After lunch, Wangchuk brought them to the monastery’s atrium, which doubled as a library. It was a domed room with rows and rows of ancient books and glass drawers filled with scrolls.
“Do you have any books about the Door of Ways?” Eleanor asked.
“Why, of course,” Wangchuk said. “On the top shelf. Over there. But those are sacred documents. Only meant for the eyes of our brotherhood.”
Eleanor stared, obsessed with learning more. But Wangchuk was ushering everyone out of the library, telling the “traveling warriors” that it was time to see the meditation room.
This was a large space where monks sat in lotus position every day for hours in complete stillness. The room had a grass floor and warm steam floating through bamboo pipes. It was completely quiet. Inside it, the buzzing of a fly was a momentous event. Cordelia, Eleanor, Will, and Felix joined the meditation. Wangchuk led, instructing everyone to imagine the pain of life as a large red balloon, floating directly above them. With each passing minute, the balloon would float farther and farther upward . . . until it disappeared among the clouds.
During meditation, one of the monks paced around the room with a bamboo stick, ready to whack anyone on their skulls if they fell asleep. This would have scared Eleanor, except she wasn’t close to falling asleep—she actually loved meditating!

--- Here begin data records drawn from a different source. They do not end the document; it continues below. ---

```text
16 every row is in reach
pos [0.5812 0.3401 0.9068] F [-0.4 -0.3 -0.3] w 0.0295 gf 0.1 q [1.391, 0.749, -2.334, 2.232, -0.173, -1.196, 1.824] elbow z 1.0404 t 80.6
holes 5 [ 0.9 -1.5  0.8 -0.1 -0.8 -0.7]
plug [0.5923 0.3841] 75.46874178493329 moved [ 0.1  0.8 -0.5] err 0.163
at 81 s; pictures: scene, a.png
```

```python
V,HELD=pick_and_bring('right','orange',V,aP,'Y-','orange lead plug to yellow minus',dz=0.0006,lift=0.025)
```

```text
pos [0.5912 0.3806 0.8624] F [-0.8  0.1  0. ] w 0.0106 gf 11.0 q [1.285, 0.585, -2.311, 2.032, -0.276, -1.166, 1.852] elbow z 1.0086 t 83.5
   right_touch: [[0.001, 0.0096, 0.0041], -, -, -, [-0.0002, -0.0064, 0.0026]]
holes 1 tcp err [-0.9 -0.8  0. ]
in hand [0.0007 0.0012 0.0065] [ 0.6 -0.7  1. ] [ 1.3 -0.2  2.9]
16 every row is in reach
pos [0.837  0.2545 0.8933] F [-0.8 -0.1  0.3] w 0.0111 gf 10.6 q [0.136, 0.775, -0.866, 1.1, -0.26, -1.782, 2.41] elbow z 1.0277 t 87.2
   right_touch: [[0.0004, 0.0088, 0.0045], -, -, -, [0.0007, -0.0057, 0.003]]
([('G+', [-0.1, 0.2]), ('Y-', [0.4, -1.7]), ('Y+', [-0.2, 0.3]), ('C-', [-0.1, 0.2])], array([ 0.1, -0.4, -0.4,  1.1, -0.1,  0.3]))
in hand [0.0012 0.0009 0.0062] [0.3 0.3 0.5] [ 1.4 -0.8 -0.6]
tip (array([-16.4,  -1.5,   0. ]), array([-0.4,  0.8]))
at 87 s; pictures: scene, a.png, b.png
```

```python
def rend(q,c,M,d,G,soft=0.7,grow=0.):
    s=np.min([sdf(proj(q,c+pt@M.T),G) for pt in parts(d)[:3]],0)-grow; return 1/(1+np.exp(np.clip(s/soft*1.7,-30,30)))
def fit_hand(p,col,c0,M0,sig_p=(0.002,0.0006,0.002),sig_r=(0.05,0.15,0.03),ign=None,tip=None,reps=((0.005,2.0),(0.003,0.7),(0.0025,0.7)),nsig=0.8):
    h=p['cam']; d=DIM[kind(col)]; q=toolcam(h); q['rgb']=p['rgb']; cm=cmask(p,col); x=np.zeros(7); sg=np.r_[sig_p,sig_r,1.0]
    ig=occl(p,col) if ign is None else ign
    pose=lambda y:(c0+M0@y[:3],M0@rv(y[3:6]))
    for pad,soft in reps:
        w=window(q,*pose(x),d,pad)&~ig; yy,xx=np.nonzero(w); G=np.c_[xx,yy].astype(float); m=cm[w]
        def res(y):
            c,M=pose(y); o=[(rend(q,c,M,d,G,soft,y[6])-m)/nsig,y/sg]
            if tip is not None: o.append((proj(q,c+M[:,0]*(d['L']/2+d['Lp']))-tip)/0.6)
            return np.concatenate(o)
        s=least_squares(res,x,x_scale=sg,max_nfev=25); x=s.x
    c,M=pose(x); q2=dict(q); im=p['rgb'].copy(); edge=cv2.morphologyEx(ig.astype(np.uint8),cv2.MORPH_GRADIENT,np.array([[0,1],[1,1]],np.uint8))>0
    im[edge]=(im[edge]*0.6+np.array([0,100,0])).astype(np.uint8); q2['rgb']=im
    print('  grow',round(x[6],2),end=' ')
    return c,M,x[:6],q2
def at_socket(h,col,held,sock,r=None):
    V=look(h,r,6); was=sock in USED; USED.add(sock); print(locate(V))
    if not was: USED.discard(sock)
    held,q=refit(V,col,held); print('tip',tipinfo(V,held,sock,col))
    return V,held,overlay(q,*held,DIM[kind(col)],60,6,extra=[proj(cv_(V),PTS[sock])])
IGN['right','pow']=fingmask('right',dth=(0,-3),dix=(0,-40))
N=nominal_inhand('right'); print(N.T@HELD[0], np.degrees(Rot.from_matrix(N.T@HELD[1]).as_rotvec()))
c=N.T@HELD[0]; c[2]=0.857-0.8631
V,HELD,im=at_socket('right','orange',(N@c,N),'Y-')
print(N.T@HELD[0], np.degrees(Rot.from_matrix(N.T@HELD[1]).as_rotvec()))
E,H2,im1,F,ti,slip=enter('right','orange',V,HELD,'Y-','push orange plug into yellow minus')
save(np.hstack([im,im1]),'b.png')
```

She found it hard at first; it didn’t make any sense to sit and think about a red balloon. But as Wangchuk instructed her to make her breathing very regular, and to think about each breath, she slowly entered a clear place where she could see the balloon, and could imagine that it really did hold all her crazy thoughts and pain. “Our mind is the sword that cannot cut itself,” Wangchuk said. “I ask you to remove the barrier between your mind and what you are aware of. Banish all thoughts of the past and future. Immerse yourself in the present, in the here and now. Only then will you conquer your pain. Only then will you find enlightenment.”
Eleanor didn’t understand everything the monk said, but she did realize that she spent a lot of time thinking about her past and future, instead of the present moment. It was only when her breathing was slow and regular, and she was thinking, Breathe, that she suddenly saw how right here and now, she was perfect—she wasn’t hungry (she had found some non-yak tofu paste at lunch); she wasn’t cold; she wasn’t tired; she wasn’t in pain. She missed her parents—but getting them back was something she would do in the future; she wasn’t allowed to think about that now. She was only a body breathing in a room, and she was alive, and that was something to celebrate. The red balloon floated into the sky.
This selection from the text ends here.